Lefties will bluster about Ugly Americans and U.S exploitation
of innocent peoples everywhere. We'll blame Ronald Reagan. But
when it comes down to having the will to act, I fear we'll come
up half-baked and short. And after a suitable period of "bipartisanship"
we'll get back to business as usual--demonizing and demagoguing,
but feeling better about ourselves. (September 15, 2001)
- Kodak Moments:The
Food Network and the Home and Garden Network suspended regular
programming the night of September 11 due to "the nature
of the day's events."
- The events of September
11 surely fit the definition of hate crimes. Wonder if we'll hear
lefties wailing about this and demanding special legislation?
Many Regulars Lying
Low
- Have we noticed the
usual crowd of guilt hustlers and handwringers is nowhere
to be found these days? Jesse Jackson, The Reverend Sharpton,
Susan Estrich, Paul Begala, Maxine Waters, Alcee Hastings, Paul
Wellstone, and the rest--lying low, one supposes.
- Sick cut short a vacation
and flew back from Australia to get on-camera, though.
You Know, The Ones
With No Arms Or Legs
- CNN ran a "crawler"
across the bottom of the screen tonight reporting that New York
Governor Pataki had "suspended the statues of limitations"
for civil and criminal proceedings. . .
- Later in the evening,
a CNN correspondent, speculating on explosions in Kabul, Pakistan,
said that perhaps it was the United States wanting to show the
world "it's still capable of reaching out and touching
its enemies."
Keepin' A List, Checkin'
It Twice
- All these public
mentions of God and all these flags flying must have
the ACLU nearly hysterical with anger and frustration. One of
the millions of offenders was New York's own Senator Charles
Schumer, who uttered the words,"Praise God" while
standing near the World Trade Center ruins. We can bet someone's
keeping a list.
- Reports now emerge
that many of the creatures unjustly alleged to have been the September
11 perps had lived in Florida. Bet money that Jimbo Carville
is working assiduously even at this moment to assure that their
votes for Weird Al Gore were fairly counted.
- One of the talk shows
had Tom Friedman, foreign affairs editor of the New
York Times, as a guest. He was asked if the events of September
11 represented a failure by America's intelligence community.
The only failure, Friedman replied, was a "failure of imagination"--
namely, the failure to imagine evil on as colossal a scale
as this. That had to disappoint lefties who stoutly deny there
is such a thing as evil and say that it's merely someone who's
misunderstood and suffering from low self-esteem. Friedman spoke
from Tel Aviv where, one hoped, he was looking over his shoulder
periodically.
Dan's Dopiness
- News reports say Dan
Rather went on Letterman's show the other night and cried.

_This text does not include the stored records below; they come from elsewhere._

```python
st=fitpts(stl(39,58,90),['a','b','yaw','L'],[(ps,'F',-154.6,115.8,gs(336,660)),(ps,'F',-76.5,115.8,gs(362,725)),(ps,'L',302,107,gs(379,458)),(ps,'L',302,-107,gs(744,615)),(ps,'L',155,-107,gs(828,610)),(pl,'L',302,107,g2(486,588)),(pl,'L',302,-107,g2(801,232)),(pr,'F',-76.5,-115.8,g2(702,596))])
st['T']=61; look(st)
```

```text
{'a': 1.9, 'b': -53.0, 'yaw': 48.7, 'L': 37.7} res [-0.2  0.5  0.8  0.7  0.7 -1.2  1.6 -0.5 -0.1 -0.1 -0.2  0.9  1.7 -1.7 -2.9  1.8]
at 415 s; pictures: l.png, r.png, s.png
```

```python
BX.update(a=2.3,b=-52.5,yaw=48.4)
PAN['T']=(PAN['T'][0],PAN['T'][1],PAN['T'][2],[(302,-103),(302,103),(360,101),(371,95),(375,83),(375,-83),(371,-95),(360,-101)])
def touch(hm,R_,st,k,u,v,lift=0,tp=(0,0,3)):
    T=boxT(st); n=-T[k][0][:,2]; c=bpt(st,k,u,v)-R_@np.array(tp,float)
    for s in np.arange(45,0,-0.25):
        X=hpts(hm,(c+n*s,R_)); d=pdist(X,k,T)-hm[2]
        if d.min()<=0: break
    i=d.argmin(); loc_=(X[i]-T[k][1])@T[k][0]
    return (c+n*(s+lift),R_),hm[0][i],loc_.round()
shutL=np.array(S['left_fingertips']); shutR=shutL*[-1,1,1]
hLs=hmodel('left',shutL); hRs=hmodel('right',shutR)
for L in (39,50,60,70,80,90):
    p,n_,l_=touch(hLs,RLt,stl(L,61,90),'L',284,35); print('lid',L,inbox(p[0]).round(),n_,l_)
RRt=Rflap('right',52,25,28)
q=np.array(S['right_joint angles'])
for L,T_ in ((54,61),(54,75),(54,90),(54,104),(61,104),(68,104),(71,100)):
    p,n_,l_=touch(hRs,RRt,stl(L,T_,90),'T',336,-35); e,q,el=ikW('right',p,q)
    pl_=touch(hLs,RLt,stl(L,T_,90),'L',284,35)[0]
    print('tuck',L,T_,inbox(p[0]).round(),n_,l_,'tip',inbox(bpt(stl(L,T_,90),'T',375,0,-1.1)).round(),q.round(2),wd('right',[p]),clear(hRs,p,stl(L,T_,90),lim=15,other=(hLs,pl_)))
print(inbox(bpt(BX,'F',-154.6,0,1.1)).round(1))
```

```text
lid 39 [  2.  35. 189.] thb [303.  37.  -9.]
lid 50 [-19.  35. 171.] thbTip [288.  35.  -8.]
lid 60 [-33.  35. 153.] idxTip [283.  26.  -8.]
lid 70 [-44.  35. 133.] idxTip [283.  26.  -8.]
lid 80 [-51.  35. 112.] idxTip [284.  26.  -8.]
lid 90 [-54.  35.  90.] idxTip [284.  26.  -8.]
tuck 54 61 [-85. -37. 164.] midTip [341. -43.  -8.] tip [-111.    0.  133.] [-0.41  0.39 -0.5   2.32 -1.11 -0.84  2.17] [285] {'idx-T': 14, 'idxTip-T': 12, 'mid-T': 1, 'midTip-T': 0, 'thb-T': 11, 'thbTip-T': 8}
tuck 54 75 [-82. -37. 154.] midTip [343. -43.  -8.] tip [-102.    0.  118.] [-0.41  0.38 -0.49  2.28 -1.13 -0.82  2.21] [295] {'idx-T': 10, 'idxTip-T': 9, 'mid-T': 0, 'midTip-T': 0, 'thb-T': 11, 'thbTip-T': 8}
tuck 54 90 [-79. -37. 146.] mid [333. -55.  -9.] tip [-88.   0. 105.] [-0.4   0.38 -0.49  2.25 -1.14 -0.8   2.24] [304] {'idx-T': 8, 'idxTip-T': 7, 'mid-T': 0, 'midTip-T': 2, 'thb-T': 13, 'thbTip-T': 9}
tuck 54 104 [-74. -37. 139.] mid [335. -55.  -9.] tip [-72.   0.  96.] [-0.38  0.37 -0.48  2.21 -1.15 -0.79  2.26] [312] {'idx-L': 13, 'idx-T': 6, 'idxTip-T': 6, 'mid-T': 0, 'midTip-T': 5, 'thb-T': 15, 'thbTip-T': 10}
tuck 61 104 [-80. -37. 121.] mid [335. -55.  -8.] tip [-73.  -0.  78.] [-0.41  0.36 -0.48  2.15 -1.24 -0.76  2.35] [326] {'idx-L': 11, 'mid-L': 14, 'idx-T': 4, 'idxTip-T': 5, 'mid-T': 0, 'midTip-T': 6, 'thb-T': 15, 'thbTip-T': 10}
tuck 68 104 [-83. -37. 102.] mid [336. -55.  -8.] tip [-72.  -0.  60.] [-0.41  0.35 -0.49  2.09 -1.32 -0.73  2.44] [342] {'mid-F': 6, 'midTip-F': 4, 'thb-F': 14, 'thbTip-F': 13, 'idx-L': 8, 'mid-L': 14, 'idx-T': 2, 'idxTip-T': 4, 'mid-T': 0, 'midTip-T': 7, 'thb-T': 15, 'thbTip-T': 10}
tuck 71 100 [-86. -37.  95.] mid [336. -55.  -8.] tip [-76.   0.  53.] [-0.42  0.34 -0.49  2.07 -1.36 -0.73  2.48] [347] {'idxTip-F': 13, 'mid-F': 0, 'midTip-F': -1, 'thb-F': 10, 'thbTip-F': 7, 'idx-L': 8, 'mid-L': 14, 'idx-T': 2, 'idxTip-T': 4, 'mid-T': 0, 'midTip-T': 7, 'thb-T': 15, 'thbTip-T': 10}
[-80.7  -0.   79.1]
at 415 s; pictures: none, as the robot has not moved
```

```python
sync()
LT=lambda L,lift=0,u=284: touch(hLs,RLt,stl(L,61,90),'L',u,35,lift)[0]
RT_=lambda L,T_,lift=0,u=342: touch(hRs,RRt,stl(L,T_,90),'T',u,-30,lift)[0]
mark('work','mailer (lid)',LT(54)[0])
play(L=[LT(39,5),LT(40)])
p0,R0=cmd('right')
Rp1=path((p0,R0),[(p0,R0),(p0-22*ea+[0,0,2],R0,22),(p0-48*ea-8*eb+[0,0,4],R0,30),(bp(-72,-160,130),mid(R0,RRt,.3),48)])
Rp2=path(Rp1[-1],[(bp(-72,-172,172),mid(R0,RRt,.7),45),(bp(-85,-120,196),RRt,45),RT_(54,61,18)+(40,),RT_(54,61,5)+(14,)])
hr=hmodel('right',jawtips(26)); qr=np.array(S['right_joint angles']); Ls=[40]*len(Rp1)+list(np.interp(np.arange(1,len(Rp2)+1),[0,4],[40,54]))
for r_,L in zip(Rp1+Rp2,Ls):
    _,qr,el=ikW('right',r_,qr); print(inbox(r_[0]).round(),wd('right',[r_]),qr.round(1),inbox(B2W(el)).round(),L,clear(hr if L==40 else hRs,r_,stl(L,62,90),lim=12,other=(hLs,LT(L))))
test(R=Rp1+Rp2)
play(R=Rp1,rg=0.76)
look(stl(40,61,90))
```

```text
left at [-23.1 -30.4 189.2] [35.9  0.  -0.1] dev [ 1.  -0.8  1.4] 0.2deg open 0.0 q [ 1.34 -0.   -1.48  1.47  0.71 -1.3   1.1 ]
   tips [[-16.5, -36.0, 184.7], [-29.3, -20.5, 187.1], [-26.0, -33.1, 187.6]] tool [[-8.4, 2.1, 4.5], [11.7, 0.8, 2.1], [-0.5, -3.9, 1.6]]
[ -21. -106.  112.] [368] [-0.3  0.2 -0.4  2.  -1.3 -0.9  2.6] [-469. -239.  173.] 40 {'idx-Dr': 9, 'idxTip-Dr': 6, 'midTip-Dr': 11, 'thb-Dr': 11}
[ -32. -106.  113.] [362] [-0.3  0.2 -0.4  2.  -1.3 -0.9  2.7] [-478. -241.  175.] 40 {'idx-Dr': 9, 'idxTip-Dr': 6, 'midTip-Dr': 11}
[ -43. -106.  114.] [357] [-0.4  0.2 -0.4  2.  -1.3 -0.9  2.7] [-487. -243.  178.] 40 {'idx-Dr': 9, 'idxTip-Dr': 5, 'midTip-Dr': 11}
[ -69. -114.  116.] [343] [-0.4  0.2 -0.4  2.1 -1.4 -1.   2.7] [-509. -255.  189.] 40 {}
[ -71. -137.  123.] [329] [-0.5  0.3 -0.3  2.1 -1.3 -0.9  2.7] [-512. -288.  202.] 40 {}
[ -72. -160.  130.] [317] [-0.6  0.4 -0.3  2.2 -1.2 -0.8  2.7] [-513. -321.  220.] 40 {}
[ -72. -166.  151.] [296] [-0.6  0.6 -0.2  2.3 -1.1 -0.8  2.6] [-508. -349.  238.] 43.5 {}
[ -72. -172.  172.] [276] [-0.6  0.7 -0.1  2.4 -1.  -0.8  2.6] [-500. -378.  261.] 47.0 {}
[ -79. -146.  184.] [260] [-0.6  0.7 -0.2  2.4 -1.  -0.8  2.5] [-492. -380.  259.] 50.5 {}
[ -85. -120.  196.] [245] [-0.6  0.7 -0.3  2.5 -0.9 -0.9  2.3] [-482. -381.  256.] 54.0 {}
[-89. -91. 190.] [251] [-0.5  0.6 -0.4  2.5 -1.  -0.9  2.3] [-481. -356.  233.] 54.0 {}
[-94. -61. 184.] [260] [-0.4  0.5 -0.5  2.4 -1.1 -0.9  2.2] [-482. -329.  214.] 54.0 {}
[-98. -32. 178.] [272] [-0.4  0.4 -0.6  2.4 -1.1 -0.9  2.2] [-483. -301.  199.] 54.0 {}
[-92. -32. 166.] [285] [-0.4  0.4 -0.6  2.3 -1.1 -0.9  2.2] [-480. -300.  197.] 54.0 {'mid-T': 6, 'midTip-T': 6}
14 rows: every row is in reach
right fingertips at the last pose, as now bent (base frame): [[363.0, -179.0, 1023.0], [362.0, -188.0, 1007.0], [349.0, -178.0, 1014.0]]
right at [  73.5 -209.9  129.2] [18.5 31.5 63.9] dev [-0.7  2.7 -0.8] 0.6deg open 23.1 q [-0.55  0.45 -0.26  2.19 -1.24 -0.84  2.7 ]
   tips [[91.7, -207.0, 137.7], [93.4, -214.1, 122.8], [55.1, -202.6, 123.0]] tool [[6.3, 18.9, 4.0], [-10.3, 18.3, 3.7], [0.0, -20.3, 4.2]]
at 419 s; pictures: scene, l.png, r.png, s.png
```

He must think 10 minutes of blubbering on national TV makes up
for the other 23 hours and 50 minutes a day he's a howling fraud
impersonating an objective journalist, and a liberal buffoon to
boot. (September 19, 2001)
Neutering The Attack
Donkeys
- Dems must be chewing
their own arms off now. They were set to launch a coordinated
major political attack against Dubya the day before the hijackings
and bombings. Senator Joe Biden was to have led the assault.
Now, in just a few terrible hours, events have neutered the
attack donkeys and put the smell of treason on anything but
complete support for a previously stumbling Bush Administration.
- First it's Osama
bin Laden. Then Usama bin Laden. Every day we see it spelled
both ways. Can't we get together and agree on one or the other?
- Dubya can now define
his presidency with this single issue of terrorism. If he handles
it well, he can practically assure his re-election in 2004 and
give life--and much-needed backbone--to Republican Congressional
candidates in the mid-term and 2004 elections.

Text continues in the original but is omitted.